Product of 2 positive definite matrix I got a problem I can't solve for in linear algebra.
My task is to find if the product of 2 positive definite matrices is also positive definite?
My intuition tells me it is not true but I cannot find a counterexample.
If my intuition was false, do this 2 matrices need to be symmetric to be true?
Thanks a lot for your help,
 A: I found an answer on another forum finally. 
For me, a matrix is positive definite if xTAx>0 for all column vector x.
We have A=[1,2;2,5] and B=[1,-1;-1,2] 2 positive definite matrix
AB=[-1,3;-3,8] is not positive definite as [1,0]AB[1;0]=-1
The issue with eigenvalue and positive definite matrix is that there are not equivalent
-> If the matrix is positive definite then its eigenvalue are positive.
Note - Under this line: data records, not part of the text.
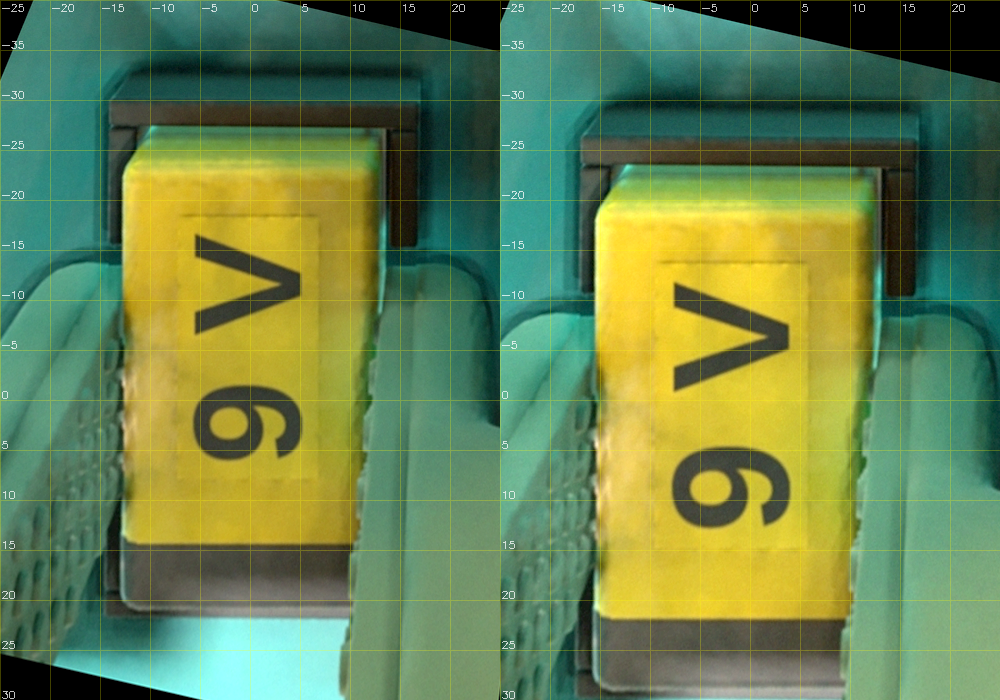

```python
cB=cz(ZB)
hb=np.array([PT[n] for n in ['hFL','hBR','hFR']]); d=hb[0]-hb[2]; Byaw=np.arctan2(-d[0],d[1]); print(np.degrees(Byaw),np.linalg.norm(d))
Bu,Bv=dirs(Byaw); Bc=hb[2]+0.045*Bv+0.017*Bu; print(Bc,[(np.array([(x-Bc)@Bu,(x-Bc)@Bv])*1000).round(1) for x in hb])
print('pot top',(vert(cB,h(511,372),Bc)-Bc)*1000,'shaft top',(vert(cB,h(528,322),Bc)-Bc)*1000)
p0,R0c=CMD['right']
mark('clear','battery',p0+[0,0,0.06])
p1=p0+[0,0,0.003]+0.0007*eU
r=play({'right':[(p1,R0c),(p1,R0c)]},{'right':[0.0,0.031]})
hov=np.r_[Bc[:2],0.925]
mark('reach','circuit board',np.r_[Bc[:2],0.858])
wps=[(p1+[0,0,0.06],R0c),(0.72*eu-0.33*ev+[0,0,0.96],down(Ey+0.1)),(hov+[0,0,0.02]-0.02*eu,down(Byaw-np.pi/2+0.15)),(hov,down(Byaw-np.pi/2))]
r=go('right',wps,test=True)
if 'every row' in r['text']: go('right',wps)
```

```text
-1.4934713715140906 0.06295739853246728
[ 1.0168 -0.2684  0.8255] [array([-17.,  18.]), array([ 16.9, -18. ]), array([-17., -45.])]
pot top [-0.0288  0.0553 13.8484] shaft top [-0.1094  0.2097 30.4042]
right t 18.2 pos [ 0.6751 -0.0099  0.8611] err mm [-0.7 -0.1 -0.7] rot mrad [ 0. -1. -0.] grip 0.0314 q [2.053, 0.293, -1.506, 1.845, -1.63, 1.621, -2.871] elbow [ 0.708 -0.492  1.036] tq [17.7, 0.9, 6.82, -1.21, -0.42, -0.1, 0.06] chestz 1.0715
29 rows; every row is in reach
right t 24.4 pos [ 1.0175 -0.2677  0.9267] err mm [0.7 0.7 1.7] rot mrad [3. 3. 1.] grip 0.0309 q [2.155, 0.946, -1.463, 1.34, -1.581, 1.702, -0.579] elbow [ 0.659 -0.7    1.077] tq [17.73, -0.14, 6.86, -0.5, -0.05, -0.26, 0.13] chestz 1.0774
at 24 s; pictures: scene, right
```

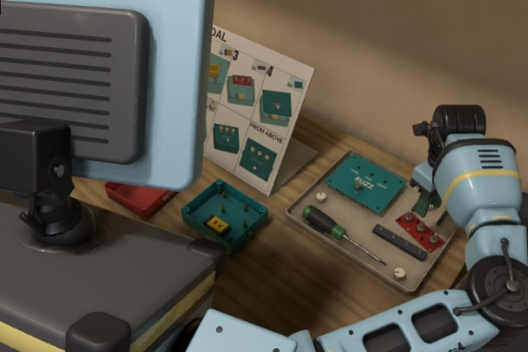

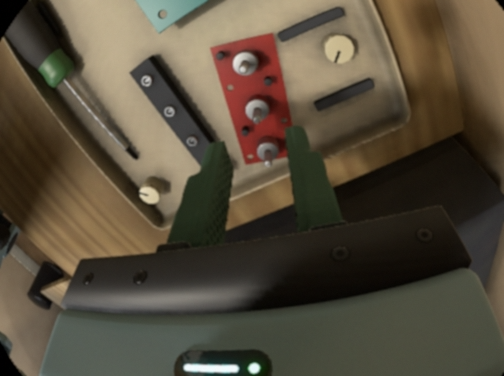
But positive eigenvalues does not guarantee that the matrix is positive definite.
A: We can define a (not necessarily symmetric) real $n \times n$ matrix $A$ to be positive definite if ${\bf x}^T A {\bf x} \geq 0$ for all ${\bf x} \in \mathbb{R}^n$ and equality holds if and only if $x={\bf 0}$.
Then
$$A = \begin{pmatrix}
1& 2a\\
0& 1
\end{pmatrix}$$
is positive definite if and only if $|a|<1$.  And so is the transpose.  But, if you try to compute the product of some of these matrices, you'll find a product to two which is no longer definite.
Here's a non-symmetric positive definite matrix which squares to a indefinite matrix:
$$L = \begin{pmatrix}
1& 1\\
-1& 1
\end{pmatrix}.$$  
For symmetric positive definite matrices, as Jules says in the comments above, the product of two symmetric matrices need not be symmetric.  Indeed, if $A$, $B$, and $AB$ are symmetric, then we must have that $AB = (AB)^T = B^T A^T = BA$.  However, since every matrix commutes with itself, the square of a positive definite matrix is positive definite.  
This note may be helpful regarding whether or not to insist that the matrix be defined as a symmetric matrix.  The example below is inspired by this note.
A search of "non symmetric positive definite matrix" will yield this and many other discussions including some here on math.stackexchange.
One final example: consider $q(x,y) = {\bf x}^T A {\bf x} = x^2 + 2axy + y^2$. We find that the symmetric matrix associated to this quadratic form is 
$$M = \begin{pmatrix}
1& a\\
a& 1
\end{pmatrix},$$
so that $q(x,y) = {\bf x}^T M {\bf x}$.  This is positive definite if and only if its determinant is positive (which proves the claim about the matrix $A$ above).